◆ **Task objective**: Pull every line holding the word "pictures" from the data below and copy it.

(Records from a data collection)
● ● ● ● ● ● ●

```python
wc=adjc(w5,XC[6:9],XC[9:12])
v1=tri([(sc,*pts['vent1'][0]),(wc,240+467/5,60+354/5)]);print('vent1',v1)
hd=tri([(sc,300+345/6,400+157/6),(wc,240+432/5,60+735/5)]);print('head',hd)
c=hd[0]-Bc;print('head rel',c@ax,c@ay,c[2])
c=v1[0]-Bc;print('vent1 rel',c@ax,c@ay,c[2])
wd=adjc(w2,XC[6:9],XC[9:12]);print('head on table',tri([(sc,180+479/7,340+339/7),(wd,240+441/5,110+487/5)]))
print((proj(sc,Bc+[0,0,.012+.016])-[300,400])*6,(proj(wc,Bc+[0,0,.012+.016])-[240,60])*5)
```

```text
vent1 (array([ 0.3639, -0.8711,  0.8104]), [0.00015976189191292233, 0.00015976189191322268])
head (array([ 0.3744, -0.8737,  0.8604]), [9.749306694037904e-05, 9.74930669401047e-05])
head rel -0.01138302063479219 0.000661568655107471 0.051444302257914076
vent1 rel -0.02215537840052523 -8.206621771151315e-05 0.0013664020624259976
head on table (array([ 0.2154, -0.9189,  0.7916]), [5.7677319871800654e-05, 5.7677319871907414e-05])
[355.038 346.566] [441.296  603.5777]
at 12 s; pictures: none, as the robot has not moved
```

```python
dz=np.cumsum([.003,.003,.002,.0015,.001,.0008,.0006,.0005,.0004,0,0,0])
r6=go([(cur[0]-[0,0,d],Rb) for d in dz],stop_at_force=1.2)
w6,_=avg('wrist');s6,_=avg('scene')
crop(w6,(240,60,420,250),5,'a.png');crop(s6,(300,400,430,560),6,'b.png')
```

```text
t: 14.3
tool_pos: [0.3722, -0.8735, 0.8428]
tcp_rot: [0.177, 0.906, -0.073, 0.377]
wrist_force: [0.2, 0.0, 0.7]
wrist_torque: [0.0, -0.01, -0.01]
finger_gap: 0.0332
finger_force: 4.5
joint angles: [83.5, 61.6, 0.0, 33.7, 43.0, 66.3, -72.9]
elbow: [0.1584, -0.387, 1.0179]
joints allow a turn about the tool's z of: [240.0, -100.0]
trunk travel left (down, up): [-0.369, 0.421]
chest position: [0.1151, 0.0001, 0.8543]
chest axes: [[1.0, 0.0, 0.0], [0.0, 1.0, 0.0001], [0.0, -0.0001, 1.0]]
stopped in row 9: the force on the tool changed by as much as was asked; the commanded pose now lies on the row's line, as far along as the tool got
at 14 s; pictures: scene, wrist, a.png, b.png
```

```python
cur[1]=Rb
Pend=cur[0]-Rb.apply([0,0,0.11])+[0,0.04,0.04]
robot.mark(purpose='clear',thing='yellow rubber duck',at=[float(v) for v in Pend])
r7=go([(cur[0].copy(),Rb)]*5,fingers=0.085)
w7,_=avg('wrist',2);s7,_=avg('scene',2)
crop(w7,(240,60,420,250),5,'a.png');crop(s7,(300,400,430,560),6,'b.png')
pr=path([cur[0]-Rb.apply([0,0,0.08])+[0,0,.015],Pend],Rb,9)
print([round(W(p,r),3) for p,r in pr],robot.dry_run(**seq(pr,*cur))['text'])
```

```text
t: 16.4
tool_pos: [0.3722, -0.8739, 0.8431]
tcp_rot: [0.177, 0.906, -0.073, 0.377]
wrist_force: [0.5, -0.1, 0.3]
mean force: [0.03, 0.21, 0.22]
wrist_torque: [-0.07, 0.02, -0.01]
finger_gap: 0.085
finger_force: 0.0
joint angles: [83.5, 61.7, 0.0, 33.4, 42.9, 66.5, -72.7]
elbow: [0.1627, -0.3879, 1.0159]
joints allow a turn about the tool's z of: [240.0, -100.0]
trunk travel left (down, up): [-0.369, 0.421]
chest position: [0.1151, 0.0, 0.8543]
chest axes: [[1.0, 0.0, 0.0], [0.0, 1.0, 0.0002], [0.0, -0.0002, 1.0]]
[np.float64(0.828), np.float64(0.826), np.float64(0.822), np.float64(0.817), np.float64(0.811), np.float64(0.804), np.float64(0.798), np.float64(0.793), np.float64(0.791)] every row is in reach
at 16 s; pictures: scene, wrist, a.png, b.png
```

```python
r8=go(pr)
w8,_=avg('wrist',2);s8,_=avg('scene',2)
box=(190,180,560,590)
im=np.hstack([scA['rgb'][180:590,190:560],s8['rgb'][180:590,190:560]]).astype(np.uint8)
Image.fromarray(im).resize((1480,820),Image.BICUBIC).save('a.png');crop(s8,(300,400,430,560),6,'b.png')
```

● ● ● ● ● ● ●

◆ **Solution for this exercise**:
at 12 s; pictures: none, as the robot has not moved
at 14 s; pictures: scene, wrist, a.png, b.png
at 16 s; pictures: scene, wrist, a.png, b.png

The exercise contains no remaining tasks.